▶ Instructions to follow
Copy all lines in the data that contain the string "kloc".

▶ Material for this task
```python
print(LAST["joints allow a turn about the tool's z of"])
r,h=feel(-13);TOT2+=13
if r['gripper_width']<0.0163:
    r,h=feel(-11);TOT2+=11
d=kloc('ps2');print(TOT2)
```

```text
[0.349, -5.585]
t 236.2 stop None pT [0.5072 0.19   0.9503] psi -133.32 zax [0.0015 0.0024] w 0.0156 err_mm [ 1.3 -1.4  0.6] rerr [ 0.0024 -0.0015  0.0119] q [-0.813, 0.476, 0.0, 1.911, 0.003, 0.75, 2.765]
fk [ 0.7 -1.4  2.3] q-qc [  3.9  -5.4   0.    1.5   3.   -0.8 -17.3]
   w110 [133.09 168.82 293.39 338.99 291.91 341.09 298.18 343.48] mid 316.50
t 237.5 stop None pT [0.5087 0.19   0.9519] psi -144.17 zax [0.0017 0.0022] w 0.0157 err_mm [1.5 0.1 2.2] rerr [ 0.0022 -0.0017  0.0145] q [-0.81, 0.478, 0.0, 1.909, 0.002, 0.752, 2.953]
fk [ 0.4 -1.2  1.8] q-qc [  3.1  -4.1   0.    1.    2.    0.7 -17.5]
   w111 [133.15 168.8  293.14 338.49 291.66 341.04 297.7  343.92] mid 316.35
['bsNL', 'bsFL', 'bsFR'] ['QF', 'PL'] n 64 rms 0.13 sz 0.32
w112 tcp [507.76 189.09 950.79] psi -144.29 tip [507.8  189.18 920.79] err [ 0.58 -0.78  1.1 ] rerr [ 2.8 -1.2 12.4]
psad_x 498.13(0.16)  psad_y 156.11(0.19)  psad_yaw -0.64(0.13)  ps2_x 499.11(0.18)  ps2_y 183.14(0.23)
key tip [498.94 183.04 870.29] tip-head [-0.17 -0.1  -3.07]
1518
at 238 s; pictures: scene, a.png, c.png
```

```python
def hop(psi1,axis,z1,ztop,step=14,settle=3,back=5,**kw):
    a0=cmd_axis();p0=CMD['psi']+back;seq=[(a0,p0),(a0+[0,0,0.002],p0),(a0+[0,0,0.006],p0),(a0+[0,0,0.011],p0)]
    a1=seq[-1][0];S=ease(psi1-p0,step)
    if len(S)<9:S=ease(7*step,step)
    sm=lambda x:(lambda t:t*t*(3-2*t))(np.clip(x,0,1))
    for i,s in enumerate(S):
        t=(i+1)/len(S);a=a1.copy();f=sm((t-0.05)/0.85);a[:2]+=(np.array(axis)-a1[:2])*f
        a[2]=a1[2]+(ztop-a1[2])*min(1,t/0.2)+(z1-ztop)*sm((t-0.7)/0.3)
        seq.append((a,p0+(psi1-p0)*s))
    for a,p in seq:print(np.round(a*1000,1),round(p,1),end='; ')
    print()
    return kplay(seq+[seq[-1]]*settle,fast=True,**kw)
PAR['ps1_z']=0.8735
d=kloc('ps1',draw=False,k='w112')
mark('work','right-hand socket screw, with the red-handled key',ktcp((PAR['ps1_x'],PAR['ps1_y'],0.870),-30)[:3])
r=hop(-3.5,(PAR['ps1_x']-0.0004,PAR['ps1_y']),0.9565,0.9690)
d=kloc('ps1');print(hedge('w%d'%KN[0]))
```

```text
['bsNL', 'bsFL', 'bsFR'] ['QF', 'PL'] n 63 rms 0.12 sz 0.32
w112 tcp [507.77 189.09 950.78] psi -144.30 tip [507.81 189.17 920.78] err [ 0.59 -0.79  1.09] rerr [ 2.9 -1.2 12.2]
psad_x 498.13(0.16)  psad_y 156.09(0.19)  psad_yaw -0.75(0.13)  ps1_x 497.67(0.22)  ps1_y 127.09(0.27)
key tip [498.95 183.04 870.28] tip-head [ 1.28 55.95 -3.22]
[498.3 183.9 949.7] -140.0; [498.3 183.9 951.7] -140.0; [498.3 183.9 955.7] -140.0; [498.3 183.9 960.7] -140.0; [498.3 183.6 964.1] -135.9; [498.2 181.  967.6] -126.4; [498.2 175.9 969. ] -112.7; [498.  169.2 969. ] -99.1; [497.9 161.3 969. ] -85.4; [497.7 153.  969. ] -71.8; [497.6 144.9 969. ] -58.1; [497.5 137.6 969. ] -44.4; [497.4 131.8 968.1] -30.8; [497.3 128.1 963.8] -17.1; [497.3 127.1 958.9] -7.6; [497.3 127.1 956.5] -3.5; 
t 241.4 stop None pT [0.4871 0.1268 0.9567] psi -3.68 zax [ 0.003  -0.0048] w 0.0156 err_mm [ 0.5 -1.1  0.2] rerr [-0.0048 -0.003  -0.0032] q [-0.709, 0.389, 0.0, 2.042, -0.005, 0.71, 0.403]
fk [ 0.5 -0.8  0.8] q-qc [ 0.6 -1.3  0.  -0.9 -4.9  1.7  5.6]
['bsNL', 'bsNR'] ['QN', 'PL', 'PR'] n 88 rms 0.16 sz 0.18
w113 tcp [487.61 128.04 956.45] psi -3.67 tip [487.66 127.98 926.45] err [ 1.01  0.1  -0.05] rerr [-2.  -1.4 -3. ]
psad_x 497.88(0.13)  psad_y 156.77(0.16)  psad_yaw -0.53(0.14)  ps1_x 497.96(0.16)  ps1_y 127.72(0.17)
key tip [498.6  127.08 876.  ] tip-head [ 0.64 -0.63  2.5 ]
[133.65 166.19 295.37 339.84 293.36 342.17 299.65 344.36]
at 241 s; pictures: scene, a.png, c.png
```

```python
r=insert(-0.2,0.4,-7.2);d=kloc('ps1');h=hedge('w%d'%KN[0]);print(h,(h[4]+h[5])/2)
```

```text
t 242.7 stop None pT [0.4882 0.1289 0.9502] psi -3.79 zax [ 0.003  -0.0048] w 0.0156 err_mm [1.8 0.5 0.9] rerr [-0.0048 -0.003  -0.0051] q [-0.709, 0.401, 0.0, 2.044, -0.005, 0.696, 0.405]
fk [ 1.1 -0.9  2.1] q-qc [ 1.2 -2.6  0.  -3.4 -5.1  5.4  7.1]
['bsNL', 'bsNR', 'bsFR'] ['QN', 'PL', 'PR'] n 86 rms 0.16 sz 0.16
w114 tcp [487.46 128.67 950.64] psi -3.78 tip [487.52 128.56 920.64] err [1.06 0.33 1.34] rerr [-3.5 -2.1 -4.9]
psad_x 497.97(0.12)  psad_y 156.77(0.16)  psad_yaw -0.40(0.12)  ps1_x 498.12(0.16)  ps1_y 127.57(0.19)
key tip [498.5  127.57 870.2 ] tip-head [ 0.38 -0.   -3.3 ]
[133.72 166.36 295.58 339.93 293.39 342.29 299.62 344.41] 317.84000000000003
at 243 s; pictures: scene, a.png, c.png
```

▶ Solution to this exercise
d=kloc('ps2');print(TOT2)
d=kloc('ps1',draw=False,k='w112')
d=kloc('ps1');print(hedge('w%d'%KN[0]))
r=insert(-0.2,0.4,-7.2);d=kloc('ps1');h=hedge('w%d'%KN[0]);print(h,(h[4]+h[5])/2)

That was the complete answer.